The decision reverses a ruling of the Ninth Circuit Court of Appeals that held a private attorney could not rely on qualified immunity.

The City of Rialto, California hired a private attorney to conduct an internal affairs investigation of a firefighter taking sick leave after cleaning up a toxic spill. The firefighter’s superiors suspected that he was not ill because he had been the subject of disciplinary action immediately prior to the spill.

The firefighter claimed that he was forced to allow a warrantless inspection of his home as part of the investigation.  He sued both the City and the attorney who conducted the investigation under 42 U.S.C. § 1983, claiming violations of his civil rights. 

Section 1983 is the enforcement arm of the Fourteenth Amendment, which guarantees equal protection of rights under federal and state laws, and establishes a cause of action against persons who violate constitutional rights under color of state law.
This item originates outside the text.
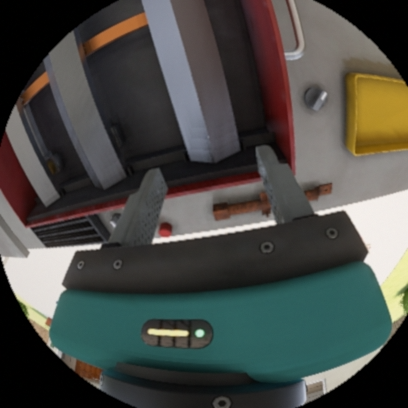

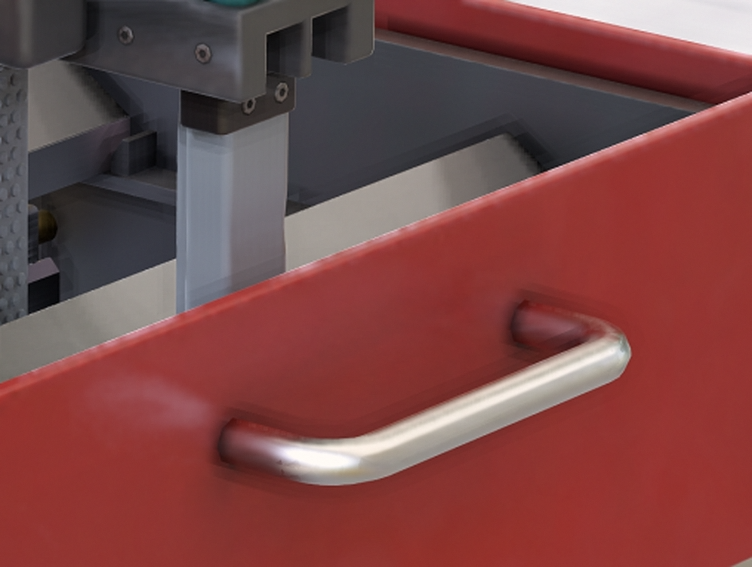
Speaking for a unanimous Court, Chief Justice John G. Roberts, Jr. cited historical examples of the protections available to persons who worked for the government when Congress passed the statute in 1871.  He concluded that the protections provide did not vary depending on whether the person worked full time or part time for the government.

“The government’s need to attract talented individuals is not limited to full-time public employees,” the Chief Justice wrote.  “Indeed, it is often when there is a particular need for specialized knowledge or expertise that the government must look outside its permanent workforce to secure the services of private individuals.”

The Court noted that the private lawyer had specialized experience in conducting internal affairs investigations, and that the City had no permanent employees with comparable qualifications.